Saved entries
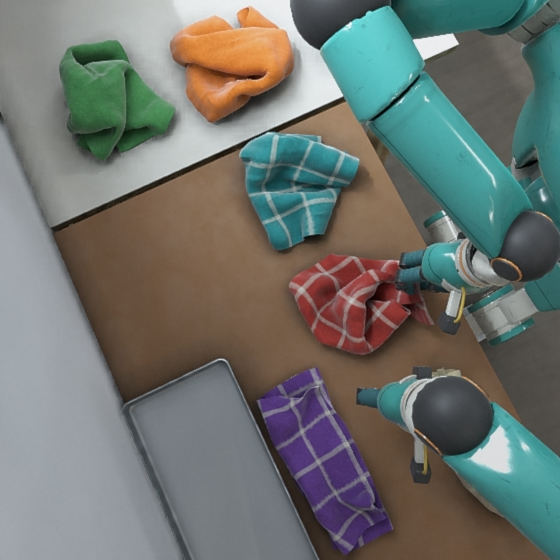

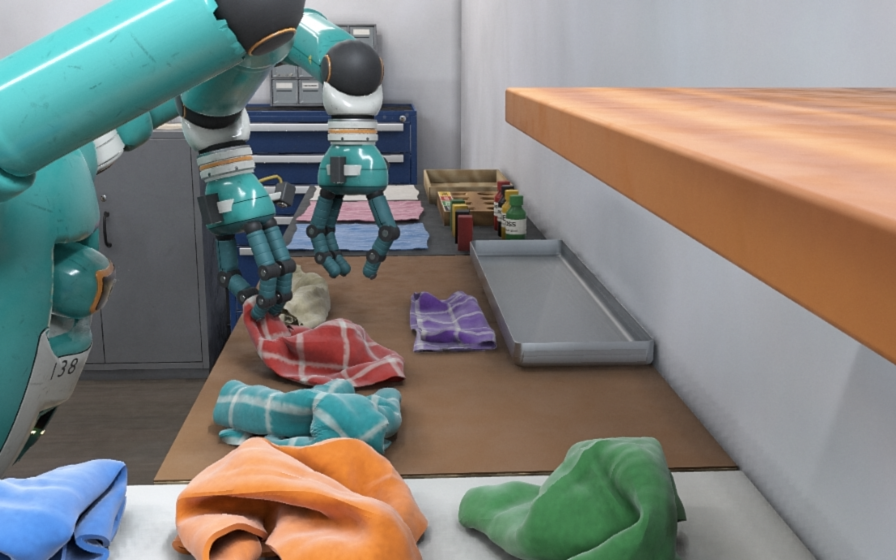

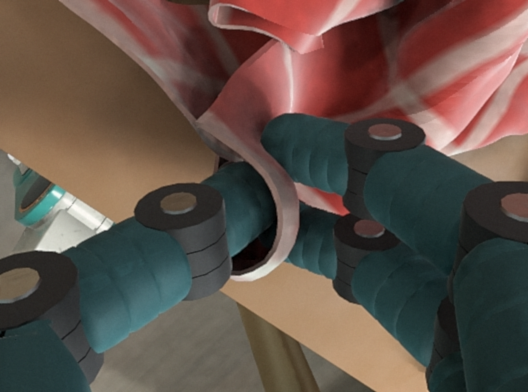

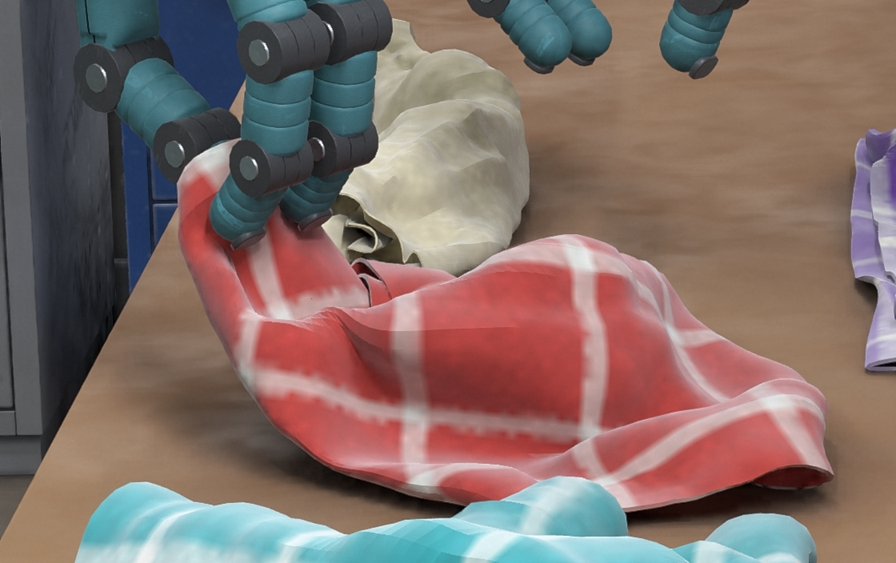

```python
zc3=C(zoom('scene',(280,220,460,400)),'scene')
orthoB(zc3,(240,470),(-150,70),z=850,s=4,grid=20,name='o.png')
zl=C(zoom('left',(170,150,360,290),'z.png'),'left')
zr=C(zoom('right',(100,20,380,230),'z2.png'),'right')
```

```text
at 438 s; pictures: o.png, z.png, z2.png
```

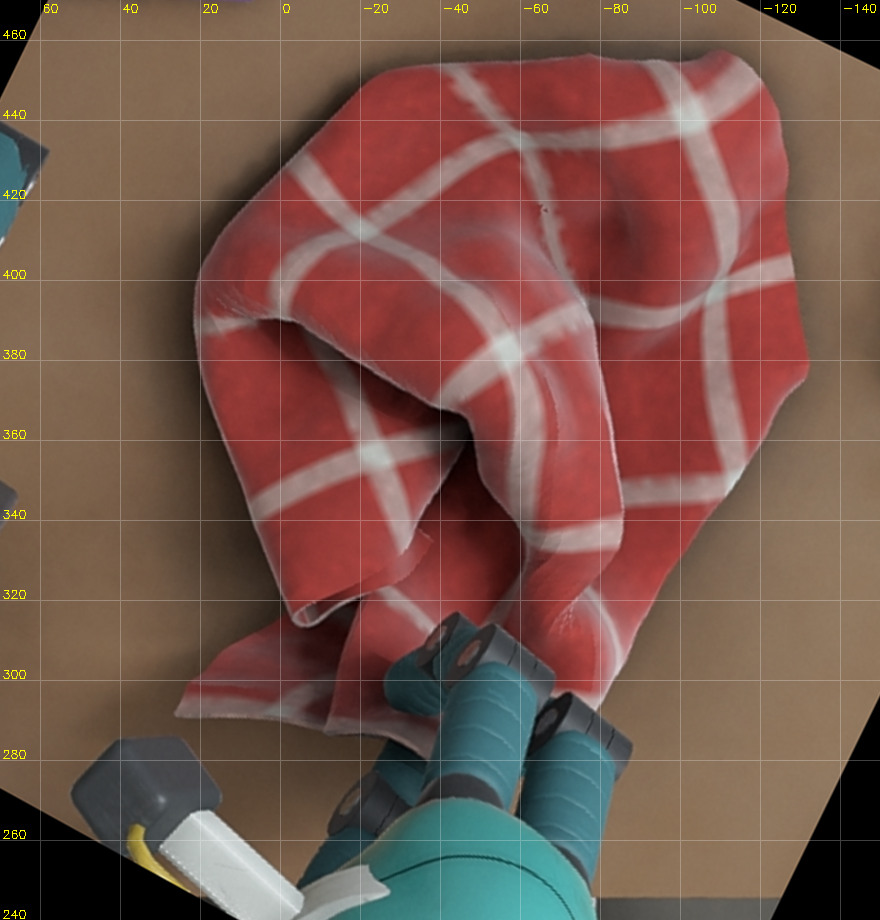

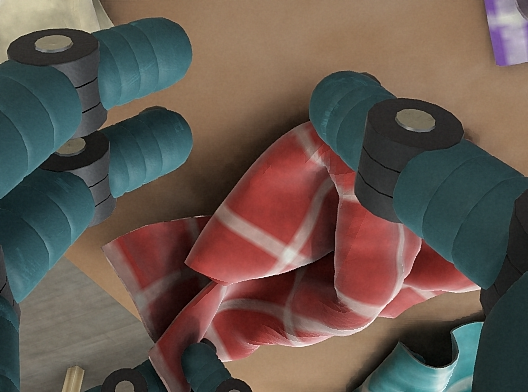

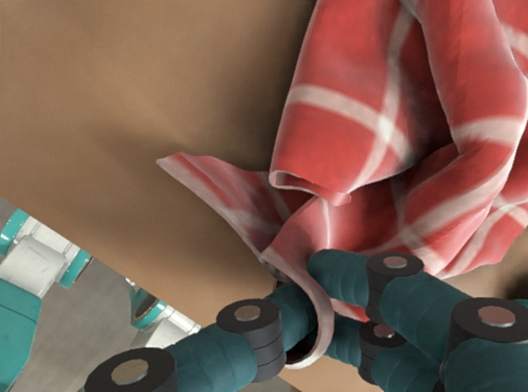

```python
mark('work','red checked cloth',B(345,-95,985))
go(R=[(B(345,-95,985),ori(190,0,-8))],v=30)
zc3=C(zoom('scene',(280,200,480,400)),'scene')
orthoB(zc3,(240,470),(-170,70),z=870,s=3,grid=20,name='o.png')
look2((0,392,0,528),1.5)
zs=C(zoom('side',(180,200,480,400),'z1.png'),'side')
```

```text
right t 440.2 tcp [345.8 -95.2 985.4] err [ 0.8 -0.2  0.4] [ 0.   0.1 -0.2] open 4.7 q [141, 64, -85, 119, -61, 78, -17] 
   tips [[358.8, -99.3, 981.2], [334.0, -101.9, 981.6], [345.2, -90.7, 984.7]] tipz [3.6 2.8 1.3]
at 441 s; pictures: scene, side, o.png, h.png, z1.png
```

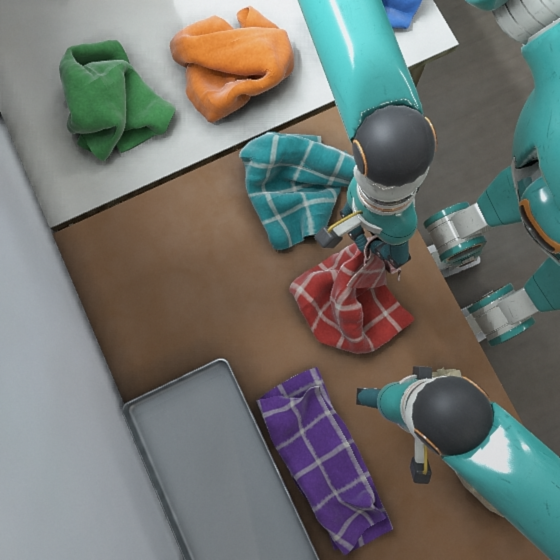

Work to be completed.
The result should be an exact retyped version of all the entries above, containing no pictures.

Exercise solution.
```python
zc3=C(zoom('scene',(280,220,460,400)),'scene')
orthoB(zc3,(240,470),(-150,70),z=850,s=4,grid=20,name='o.png')
zl=C(zoom('left',(170,150,360,290),'z.png'),'left')
zr=C(zoom('right',(100,20,380,230),'z2.png'),'right')
```

```text
at 438 s; pictures: o.png, z.png, z2.png
```




```python
mark('work','red checked cloth',B(345,-95,985))
go(R=[(B(345,-95,985),ori(190,0,-8))],v=30)
zc3=C(zoom('scene',(280,200,480,400)),'scene')
orthoB(zc3,(240,470),(-170,70),z=870,s=3,grid=20,name='o.png')
look2((0,392,0,528),1.5)
zs=C(zoom('side',(180,200,480,400),'z1.png'),'side')
```

```text
right t 440.2 tcp [345.8 -95.2 985.4] err [ 0.8 -0.2  0.4] [ 0.   0.1 -0.2] open 4.7 q [141, 64, -85, 119, -61, 78, -17] 
   tips [[358.8, -99.3, 981.2], [334.0, -101.9, 981.6], [345.2, -90.7, 984.7]] tipz [3.6 2.8 1.3]
at 441 s; pictures: scene, side, o.png, h.png, z1.png
```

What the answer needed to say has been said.